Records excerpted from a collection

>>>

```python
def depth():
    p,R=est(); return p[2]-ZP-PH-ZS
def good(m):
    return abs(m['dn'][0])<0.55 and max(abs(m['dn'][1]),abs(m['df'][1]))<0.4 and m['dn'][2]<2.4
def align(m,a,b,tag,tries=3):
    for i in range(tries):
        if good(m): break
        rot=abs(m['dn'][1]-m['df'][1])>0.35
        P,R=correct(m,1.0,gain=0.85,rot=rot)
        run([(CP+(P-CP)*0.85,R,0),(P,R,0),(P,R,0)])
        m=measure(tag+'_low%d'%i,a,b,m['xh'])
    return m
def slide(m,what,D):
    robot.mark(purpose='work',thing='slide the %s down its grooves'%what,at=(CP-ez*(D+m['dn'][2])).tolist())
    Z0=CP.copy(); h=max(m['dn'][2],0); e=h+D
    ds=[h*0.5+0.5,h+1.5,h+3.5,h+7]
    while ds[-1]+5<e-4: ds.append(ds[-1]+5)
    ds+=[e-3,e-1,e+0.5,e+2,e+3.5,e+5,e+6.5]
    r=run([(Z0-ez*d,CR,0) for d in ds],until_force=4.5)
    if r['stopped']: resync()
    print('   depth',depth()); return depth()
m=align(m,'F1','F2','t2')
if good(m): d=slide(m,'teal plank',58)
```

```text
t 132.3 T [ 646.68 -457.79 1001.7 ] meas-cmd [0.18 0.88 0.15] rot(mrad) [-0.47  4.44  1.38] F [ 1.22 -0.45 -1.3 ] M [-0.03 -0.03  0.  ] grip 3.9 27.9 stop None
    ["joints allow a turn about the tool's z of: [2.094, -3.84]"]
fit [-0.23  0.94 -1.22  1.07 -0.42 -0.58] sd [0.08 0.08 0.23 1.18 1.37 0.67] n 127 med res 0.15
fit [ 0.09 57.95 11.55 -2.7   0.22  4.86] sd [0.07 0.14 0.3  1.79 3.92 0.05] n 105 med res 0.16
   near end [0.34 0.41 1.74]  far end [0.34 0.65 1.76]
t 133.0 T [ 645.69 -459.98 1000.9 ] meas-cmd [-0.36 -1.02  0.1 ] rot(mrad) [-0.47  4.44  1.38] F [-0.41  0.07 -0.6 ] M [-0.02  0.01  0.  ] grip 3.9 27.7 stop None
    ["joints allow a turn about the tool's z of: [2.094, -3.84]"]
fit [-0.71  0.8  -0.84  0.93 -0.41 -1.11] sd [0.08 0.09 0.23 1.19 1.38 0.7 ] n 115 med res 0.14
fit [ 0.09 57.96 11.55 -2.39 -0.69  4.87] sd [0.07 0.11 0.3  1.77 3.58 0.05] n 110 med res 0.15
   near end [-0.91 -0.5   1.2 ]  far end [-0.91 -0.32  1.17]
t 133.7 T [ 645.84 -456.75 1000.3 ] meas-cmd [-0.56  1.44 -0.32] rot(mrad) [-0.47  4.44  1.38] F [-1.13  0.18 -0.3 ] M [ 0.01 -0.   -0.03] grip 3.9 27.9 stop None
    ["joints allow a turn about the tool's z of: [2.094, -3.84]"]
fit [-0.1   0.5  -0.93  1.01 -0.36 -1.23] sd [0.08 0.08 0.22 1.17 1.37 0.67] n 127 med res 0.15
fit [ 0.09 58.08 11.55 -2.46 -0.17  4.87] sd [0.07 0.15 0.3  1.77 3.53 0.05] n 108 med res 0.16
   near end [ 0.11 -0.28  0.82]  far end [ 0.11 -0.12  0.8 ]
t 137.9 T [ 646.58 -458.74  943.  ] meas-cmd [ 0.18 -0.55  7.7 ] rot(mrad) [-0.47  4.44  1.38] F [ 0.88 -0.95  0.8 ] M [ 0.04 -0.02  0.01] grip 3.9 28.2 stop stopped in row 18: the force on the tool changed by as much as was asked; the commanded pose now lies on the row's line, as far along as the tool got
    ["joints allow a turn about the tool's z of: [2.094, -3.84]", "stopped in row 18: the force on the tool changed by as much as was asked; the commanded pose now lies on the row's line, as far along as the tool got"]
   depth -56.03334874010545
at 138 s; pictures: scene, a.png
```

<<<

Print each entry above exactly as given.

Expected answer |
```python
def depth():
    p,R=est(); return p[2]-ZP-PH-ZS
def good(m):
    return abs(m['dn'][0])<0.55 and max(abs(m['dn'][1]),abs(m['df'][1]))<0.4 and m['dn'][2]<2.4
def align(m,a,b,tag,tries=3):
    for i in range(tries):
        if good(m): break
        rot=abs(m['dn'][1]-m['df'][1])>0.35
        P,R=correct(m,1.0,gain=0.85,rot=rot)
        run([(CP+(P-CP)*0.85,R,0),(P,R,0),(P,R,0)])
        m=measure(tag+'_low%d'%i,a,b,m['xh'])
    return m
def slide(m,what,D):
    robot.mark(purpose='work',thing='slide the %s down its grooves'%what,at=(CP-ez*(D+m['dn'][2])).tolist())
    Z0=CP.copy(); h=max(m['dn'][2],0); e=h+D
    ds=[h*0.5+0.5,h+1.5,h+3.5,h+7]
    while ds[-1]+5<e-4: ds.append(ds[-1]+5)
    ds+=[e-3,e-1,e+0.5,e+2,e+3.5,e+5,e+6.5]
    r=run([(Z0-ez*d,CR,0) for d in ds],until_force=4.5)
    if r['stopped']: resync()
    print('   depth',depth()); return depth()
m=align(m,'F1','F2','t2')
if good(m): d=slide(m,'teal plank',58)
```

```text
t 132.3 T [ 646.68 -457.79 1001.7 ] meas-cmd [0.18 0.88 0.15] rot(mrad) [-0.47  4.44  1.38] F [ 1.22 -0.45 -1.3 ] M [-0.03 -0.03  0.  ] grip 3.9 27.9 stop None
    ["joints allow a turn about the tool's z of: [2.094, -3.84]"]
fit [-0.23  0.94 -1.22  1.07 -0.42 -0.58] sd [0.08 0.08 0.23 1.18 1.37 0.67] n 127 med res 0.15
fit [ 0.09 57.95 11.55 -2.7   0.22  4.86] sd [0.07 0.14 0.3  1.79 3.92 0.05] n 105 med res 0.16
   near end [0.34 0.41 1.74]  far end [0.34 0.65 1.76]
t 133.0 T [ 645.69 -459.98 1000.9 ] meas-cmd [-0.36 -1.02  0.1 ] rot(mrad) [-0.47  4.44  1.38] F [-0.41  0.07 -0.6 ] M [-0.02  0.01  0.  ] grip 3.9 27.7 stop None
    ["joints allow a turn about the tool's z of: [2.094, -3.84]"]
fit [-0.71  0.8  -0.84  0.93 -0.41 -1.11] sd [0.08 0.09 0.23 1.19 1.38 0.7 ] n 115 med res 0.14
fit [ 0.09 57.96 11.55 -2.39 -0.69  4.87] sd [0.07 0.11 0.3  1.77 3.58 0.05] n 110 med res 0.15
   near end [-0.91 -0.5   1.2 ]  far end [-0.91 -0.32  1.17]
t 133.7 T [ 645.84 -456.75 1000.3 ] meas-cmd [-0.56  1.44 -0.32] rot(mrad) [-0.47  4.44  1.38] F [-1.13  0.18 -0.3 ] M [ 0.01 -0.   -0.03] grip 3.9 27.9 stop None
    ["joints allow a turn about the tool's z of: [2.094, -3.84]"]
fit [-0.1   0.5  -0.93  1.01 -0.36 -1.23] sd [0.08 0.08 0.22 1.17 1.37 0.67] n 127 med res 0.15
fit [ 0.09 58.08 11.55 -2.46 -0.17  4.87] sd [0.07 0.15 0.3  1.77 3.53 0.05] n 108 med res 0.16
   near end [ 0.11 -0.28  0.82]  far end [ 0.11 -0.12  0.8 ]
t 137.9 T [ 646.58 -458.74  943.  ] meas-cmd [ 0.18 -0.55  7.7 ] rot(mrad) [-0.47  4.44  1.38] F [ 0.88 -0.95  0.8 ] M [ 0.04 -0.02  0.01] grip 3.9 28.2 stop stopped in row 18: the force on the tool changed by as much as was asked; the commanded pose now lies on the row's line, as far along as the tool got
    ["joints allow a turn about the tool's z of: [2.094, -3.84]", "stopped in row 18: the force on the tool changed by as much as was asked; the commanded pose now lies on the row's line, as far along as the tool got"]
   depth -56.03334874010545
at 138 s; pictures: scene, a.png
```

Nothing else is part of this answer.